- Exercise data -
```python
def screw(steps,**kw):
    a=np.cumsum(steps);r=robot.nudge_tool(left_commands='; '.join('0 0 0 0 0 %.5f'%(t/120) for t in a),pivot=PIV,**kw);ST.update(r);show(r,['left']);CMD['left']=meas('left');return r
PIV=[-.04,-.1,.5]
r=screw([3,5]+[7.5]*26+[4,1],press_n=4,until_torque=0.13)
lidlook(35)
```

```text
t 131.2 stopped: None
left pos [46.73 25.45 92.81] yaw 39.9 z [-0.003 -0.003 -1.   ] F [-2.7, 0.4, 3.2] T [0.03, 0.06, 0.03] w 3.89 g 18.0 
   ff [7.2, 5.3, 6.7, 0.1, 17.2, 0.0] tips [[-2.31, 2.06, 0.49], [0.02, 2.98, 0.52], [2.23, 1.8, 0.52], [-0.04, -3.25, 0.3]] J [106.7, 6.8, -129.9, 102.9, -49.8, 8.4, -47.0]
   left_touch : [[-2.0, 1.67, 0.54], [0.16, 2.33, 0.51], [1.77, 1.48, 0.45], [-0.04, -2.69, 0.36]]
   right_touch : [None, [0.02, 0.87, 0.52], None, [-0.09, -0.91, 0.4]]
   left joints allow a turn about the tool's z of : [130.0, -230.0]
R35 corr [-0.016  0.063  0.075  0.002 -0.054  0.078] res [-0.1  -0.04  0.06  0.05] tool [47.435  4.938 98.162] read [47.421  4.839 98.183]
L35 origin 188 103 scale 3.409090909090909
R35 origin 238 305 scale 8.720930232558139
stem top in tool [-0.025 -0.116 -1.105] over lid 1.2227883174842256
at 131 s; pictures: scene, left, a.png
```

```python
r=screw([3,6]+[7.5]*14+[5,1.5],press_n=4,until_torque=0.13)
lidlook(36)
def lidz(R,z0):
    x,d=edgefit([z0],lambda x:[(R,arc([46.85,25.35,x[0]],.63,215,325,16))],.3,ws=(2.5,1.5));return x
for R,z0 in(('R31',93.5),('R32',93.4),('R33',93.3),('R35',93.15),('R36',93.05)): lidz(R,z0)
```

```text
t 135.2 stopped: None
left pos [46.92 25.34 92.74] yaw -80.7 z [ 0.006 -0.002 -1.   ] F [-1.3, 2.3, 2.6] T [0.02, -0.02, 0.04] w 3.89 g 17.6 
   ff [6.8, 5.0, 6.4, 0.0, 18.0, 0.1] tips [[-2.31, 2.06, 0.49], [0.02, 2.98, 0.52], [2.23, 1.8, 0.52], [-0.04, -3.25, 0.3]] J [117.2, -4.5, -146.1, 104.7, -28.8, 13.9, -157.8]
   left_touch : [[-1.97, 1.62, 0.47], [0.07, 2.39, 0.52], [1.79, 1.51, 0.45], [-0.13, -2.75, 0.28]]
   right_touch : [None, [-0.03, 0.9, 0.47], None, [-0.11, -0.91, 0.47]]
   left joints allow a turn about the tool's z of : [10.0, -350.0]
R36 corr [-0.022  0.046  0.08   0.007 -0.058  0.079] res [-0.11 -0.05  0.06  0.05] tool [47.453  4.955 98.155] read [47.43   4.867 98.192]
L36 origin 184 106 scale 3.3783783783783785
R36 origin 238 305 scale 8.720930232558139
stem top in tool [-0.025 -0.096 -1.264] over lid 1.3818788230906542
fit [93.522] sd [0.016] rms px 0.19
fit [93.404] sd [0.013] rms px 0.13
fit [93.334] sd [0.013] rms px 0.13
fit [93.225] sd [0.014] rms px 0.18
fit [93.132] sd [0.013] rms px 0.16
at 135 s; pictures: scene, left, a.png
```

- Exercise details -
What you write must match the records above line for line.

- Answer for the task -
```python
def screw(steps,**kw):
    a=np.cumsum(steps);r=robot.nudge_tool(left_commands='; '.join('0 0 0 0 0 %.5f'%(t/120) for t in a),pivot=PIV,**kw);ST.update(r);show(r,['left']);CMD['left']=meas('left');return r
PIV=[-.04,-.1,.5]
r=screw([3,5]+[7.5]*26+[4,1],press_n=4,until_torque=0.13)
lidlook(35)
```

```text
t 131.2 stopped: None
left pos [46.73 25.45 92.81] yaw 39.9 z [-0.003 -0.003 -1.   ] F [-2.7, 0.4, 3.2] T [0.03, 0.06, 0.03] w 3.89 g 18.0 
   ff [7.2, 5.3, 6.7, 0.1, 17.2, 0.0] tips [[-2.31, 2.06, 0.49], [0.02, 2.98, 0.52], [2.23, 1.8, 0.52], [-0.04, -3.25, 0.3]] J [106.7, 6.8, -129.9, 102.9, -49.8, 8.4, -47.0]
   left_touch : [[-2.0, 1.67, 0.54], [0.16, 2.33, 0.51], [1.77, 1.48, 0.45], [-0.04, -2.69, 0.36]]
   right_touch : [None, [0.02, 0.87, 0.52], None, [-0.09, -0.91, 0.4]]
   left joints allow a turn about the tool's z of : [130.0, -230.0]
R35 corr [-0.016  0.063  0.075  0.002 -0.054  0.078] res [-0.1  -0.04  0.06  0.05] tool [47.435  4.938 98.162] read [47.421  4.839 98.183]
L35 origin 188 103 scale 3.409090909090909
R35 origin 238 305 scale 8.720930232558139
stem top in tool [-0.025 -0.116 -1.105] over lid 1.2227883174842256
at 131 s; pictures: scene, left, a.png
```

```python
r=screw([3,6]+[7.5]*14+[5,1.5],press_n=4,until_torque=0.13)
lidlook(36)
def lidz(R,z0):
    x,d=edgefit([z0],lambda x:[(R,arc([46.85,25.35,x[0]],.63,215,325,16))],.3,ws=(2.5,1.5));return x
for R,z0 in(('R31',93.5),('R32',93.4),('R33',93.3),('R35',93.15),('R36',93.05)): lidz(R,z0)
```

```text
t 135.2 stopped: None
left pos [46.92 25.34 92.74] yaw -80.7 z [ 0.006 -0.002 -1.   ] F [-1.3, 2.3, 2.6] T [0.02, -0.02, 0.04] w 3.89 g 17.6 
   ff [6.8, 5.0, 6.4, 0.0, 18.0, 0.1] tips [[-2.31, 2.06, 0.49], [0.02, 2.98, 0.52], [2.23, 1.8, 0.52], [-0.04, -3.25, 0.3]] J [117.2, -4.5, -146.1, 104.7, -28.8, 13.9, -157.8]
   left_touch : [[-1.97, 1.62, 0.47], [0.07, 2.39, 0.52], [1.79, 1.51, 0.45], [-0.13, -2.75, 0.28]]
   right_touch : [None, [-0.03, 0.9, 0.47], None, [-0.11, -0.91, 0.47]]
   left joints allow a turn about the tool's z of : [10.0, -350.0]
R36 corr [-0.022  0.046  0.08   0.007 -0.058  0.079] res [-0.11 -0.05  0.06  0.05] tool [47.453  4.955 98.155] read [47.43   4.867 98.192]
L36 origin 184 106 scale 3.3783783783783785
R36 origin 238 305 scale 8.720930232558139
stem top in tool [-0.025 -0.096 -1.264] over lid 1.3818788230906542
fit [93.522] sd [0.016] rms px 0.19
fit [93.404] sd [0.013] rms px 0.13
fit [93.334] sd [0.013] rms px 0.13
fit [93.225] sd [0.014] rms px 0.18
fit [93.132] sd [0.013] rms px 0.16
at 135 s; pictures: scene, left, a.png
```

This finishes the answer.